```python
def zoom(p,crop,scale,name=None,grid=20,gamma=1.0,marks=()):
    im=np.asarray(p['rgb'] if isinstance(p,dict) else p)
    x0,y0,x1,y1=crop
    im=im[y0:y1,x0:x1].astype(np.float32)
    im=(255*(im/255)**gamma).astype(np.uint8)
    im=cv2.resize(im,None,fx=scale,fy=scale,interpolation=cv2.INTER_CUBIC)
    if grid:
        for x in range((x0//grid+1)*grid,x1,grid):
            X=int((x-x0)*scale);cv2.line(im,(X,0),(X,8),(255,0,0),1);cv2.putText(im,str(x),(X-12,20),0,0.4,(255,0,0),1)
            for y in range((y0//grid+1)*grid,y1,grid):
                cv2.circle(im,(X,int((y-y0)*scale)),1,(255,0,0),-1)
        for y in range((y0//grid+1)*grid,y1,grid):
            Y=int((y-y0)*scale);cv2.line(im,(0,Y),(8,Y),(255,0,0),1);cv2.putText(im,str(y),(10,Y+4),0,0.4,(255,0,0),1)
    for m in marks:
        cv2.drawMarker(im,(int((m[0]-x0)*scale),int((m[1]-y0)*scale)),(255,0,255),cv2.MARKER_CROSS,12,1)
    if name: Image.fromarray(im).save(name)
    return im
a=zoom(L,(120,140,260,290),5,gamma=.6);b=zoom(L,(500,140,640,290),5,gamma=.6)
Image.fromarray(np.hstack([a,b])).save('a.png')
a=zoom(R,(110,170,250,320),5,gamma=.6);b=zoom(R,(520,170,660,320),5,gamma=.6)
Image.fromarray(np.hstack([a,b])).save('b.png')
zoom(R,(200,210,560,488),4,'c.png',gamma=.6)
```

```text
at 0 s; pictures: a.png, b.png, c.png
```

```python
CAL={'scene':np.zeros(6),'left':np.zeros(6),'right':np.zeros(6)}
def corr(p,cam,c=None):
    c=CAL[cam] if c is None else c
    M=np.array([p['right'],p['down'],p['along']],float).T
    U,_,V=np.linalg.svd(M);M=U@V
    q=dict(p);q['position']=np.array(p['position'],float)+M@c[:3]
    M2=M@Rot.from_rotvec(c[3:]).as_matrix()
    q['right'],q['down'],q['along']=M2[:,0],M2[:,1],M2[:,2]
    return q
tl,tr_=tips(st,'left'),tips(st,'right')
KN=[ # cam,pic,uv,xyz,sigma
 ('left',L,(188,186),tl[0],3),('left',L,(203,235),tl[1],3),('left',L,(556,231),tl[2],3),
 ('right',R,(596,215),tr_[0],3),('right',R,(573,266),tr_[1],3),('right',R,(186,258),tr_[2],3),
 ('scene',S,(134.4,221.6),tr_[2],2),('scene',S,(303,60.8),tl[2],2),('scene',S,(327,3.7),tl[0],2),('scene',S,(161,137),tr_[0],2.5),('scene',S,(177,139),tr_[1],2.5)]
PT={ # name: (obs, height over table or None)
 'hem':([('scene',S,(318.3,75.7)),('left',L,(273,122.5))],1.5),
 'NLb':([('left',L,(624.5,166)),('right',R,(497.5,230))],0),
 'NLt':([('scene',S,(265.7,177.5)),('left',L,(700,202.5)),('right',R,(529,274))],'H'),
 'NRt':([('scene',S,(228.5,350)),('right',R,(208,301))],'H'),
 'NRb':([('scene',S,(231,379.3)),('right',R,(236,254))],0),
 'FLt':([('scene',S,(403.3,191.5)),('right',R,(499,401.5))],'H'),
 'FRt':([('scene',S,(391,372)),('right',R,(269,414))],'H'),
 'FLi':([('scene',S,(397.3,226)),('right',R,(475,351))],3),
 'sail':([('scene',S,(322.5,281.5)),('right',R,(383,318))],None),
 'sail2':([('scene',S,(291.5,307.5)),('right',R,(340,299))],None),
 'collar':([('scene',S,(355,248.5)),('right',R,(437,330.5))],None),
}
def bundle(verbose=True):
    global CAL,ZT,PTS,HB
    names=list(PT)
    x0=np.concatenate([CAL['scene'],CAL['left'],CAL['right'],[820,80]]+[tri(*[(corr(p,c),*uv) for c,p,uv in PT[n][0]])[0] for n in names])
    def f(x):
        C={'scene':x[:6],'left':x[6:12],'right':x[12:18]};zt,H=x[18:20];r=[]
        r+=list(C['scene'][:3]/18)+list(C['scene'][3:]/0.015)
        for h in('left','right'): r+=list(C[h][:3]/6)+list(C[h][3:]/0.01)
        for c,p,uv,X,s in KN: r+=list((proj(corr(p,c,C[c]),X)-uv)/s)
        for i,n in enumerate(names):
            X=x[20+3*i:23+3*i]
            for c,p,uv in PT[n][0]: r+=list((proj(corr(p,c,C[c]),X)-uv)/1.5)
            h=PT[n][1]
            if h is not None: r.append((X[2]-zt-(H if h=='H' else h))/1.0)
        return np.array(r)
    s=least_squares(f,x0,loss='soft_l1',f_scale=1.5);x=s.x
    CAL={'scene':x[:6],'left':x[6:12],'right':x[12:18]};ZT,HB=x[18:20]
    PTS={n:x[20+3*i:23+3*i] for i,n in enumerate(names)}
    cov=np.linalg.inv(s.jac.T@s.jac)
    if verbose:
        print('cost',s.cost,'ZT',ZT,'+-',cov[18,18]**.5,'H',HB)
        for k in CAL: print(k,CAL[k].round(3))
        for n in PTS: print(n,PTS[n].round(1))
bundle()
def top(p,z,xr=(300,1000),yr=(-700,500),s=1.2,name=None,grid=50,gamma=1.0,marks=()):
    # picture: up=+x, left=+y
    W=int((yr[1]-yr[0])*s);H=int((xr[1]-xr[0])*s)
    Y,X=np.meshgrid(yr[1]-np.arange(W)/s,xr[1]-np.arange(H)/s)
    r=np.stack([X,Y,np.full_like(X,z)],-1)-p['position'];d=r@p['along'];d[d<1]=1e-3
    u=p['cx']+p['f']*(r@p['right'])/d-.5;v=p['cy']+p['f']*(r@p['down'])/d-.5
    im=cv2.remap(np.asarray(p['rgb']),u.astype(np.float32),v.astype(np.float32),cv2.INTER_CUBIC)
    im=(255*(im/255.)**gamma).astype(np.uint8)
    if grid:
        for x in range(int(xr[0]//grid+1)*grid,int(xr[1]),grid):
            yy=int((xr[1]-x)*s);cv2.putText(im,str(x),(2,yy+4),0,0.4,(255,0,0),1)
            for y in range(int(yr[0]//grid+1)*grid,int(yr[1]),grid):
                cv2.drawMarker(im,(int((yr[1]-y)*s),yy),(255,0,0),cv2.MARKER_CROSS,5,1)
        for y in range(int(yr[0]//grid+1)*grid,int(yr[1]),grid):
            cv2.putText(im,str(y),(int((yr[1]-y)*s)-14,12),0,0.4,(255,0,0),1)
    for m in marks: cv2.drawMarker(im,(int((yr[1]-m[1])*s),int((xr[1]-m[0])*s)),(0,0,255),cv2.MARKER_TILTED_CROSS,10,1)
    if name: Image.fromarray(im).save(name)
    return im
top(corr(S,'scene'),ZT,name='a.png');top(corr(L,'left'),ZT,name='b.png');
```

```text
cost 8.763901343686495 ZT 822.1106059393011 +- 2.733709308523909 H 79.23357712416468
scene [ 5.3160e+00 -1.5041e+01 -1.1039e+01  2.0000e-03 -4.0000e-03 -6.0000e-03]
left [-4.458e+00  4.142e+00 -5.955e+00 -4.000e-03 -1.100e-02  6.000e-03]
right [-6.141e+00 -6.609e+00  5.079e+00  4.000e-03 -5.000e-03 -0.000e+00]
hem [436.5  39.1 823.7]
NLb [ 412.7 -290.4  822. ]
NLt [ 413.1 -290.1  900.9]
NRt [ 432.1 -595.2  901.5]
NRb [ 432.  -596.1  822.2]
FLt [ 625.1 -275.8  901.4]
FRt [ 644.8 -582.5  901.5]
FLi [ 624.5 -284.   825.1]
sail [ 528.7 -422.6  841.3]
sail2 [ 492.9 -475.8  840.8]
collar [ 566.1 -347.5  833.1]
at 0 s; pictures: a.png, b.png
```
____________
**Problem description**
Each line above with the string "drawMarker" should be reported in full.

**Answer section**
        cv2.drawMarker(im,(int((m[0]-x0)*scale),int((m[1]-y0)*scale)),(255,0,255),cv2.MARKER_CROSS,12,1)
                cv2.drawMarker(im,(int((yr[1]-y)*s),yy),(255,0,0),cv2.MARKER_CROSS,5,1)
    for m in marks: cv2.drawMarker(im,(int((yr[1]-m[1])*s),int((xr[1]-m[0])*s)),(0,0,255),cv2.MARKER_TILTED_CROSS,10,1)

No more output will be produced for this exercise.